Débat sur les risques de l’IA : Trump accuse, la Chine dénonce l’alarmisme.

“Canular” pour Donald Trump, “alarmisme” pour la Chine : le débat sur les risques de l’IA se poursuit

Donald Trump et l’Intelligence Artificielle : Un Débat en Ébullition

Les marchés financiers ont mal réagi aux préoccupations soulevées ce week-end concernant les risques de l’intelligence artificielle (IA), entraînant une baisse des valeurs de plusieurs entreprises, dont le géant Nvidia. Cette situation a incité Donald Trump à publier, lundi, une série de messages sur les réseaux sociaux, qualifiés par certains médias de « diatribe tout en capitales ». Le président américain a minimisé les inquiétudes exprimées par Dario Amodei, cofondateur d’Anthropic, affirmant qu’un « PRÉSIDENT FORT ET INTELLIGENT (QI ÉLEVÉ) » était suffisant pour servir de garde-fou. Il a également dénoncé un « canular » et un « complot PERVERS contre l’IA et les centres de données », avertissant les « conspirationnistes, traîtres et informateurs » de faire attention.

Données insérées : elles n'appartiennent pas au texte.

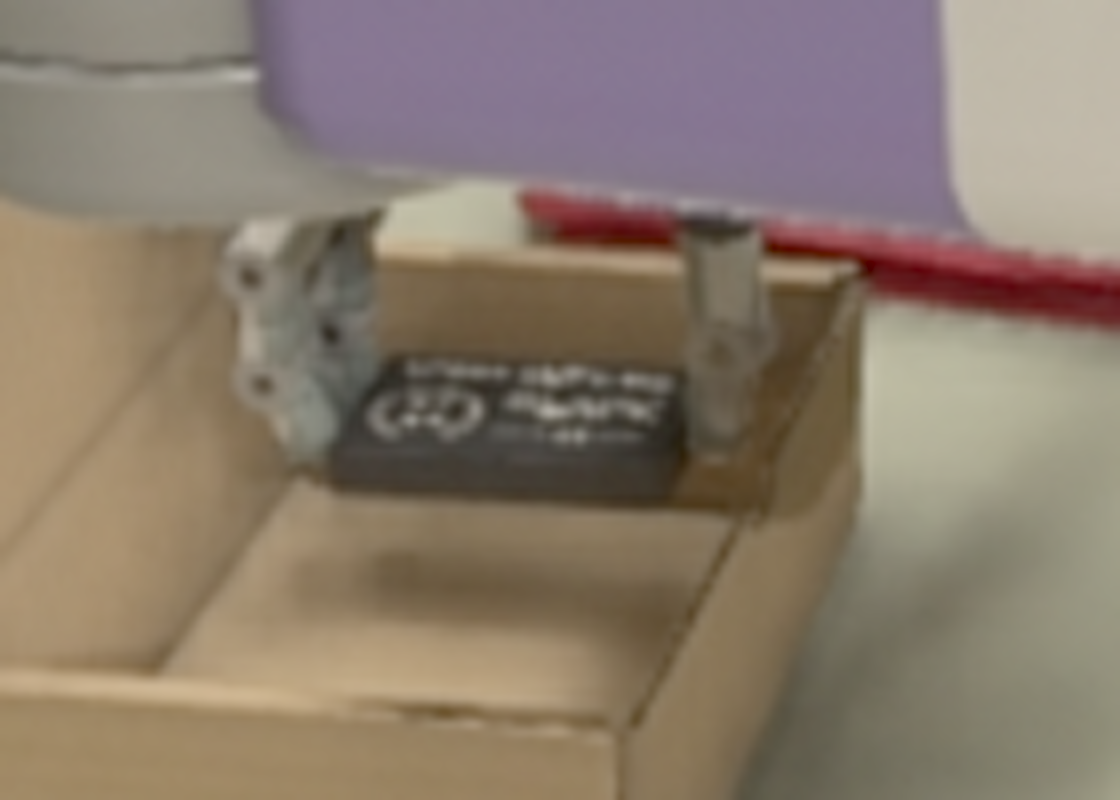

Le New York Times souligne que Trump s’est engagé dans un débat croissant sur la gestion des technologies émergentes, bien qu’il ne semble pas avoir une connaissance approfondie de l’IA, ayant seulement assisté à une démonstration de ChatGPT. Ses commentaires ont été interprétés par Politico comme une tentative de faire taire les appels croissants en faveur d’une régulation plus stricte de l’IA. Le vice-président J. D. Vance a soutenu cette position, qualifiant les demandes de ralentissement de l’avancée de l’IA de « cheval de Troie ».

Parallèlement, USA Today rapporte que « la panique gagne les Américains » et que le Congrès subit une pression croissante. Chuck Schumer, leader des démocrates au Sénat, a noté que « les alarmes sonnent plus fort que jamais ». Des figures politiques comme Bernie Sanders et Steve Bannon, malgré leurs divergences idéologiques, se réuniront pour promouvoir une IA « pro-humaine ».

Au-delà des États-Unis, le débat s’étend. Mark Carney, Premier ministre canadien, a proposé la création d’un « conseil de stabilité de la technologie », tandis que Christine Lagarde, présidente de la Banque centrale européenne, a insisté sur la nécessité pour l’Europe de développer davantage de centres de données pour ne pas être distancée par les États-Unis et la Chine dans la course à l’IA.

Concernant la Chine, un porte-parole du ministère des Affaires étrangères a averti que « l’alarmisme, la confrontation et une concurrence vicieuse » perturberaient la gouvernance globale de l’IA. NBC note que cette réaction constitue un « nouveau signe que la concurrence entre les deux pays pourrait éclipser les préoccupations croissantes liées à la technologie ». L’appel d’Amodei a ouvert un nouveau front dans la rivalité technologique, où la vitesse des avancées devient cruciale.

La situation actuelle est comparée à une « course aux armements », où les entreprises comme Anthropic, OpenAI, Google, Microsoft, Nvidia, Alibaba, Huawei, et Tencent jouent un rôle stratégique. Pendant ce temps, à Pékin, Xi Jinping impose l’enseignement de l’IA dans les écoles primaires, témoignant d’une approche proactive face aux défis technologiques.

Source : The Independent, New York Times, Politico, USA Today, NBC News.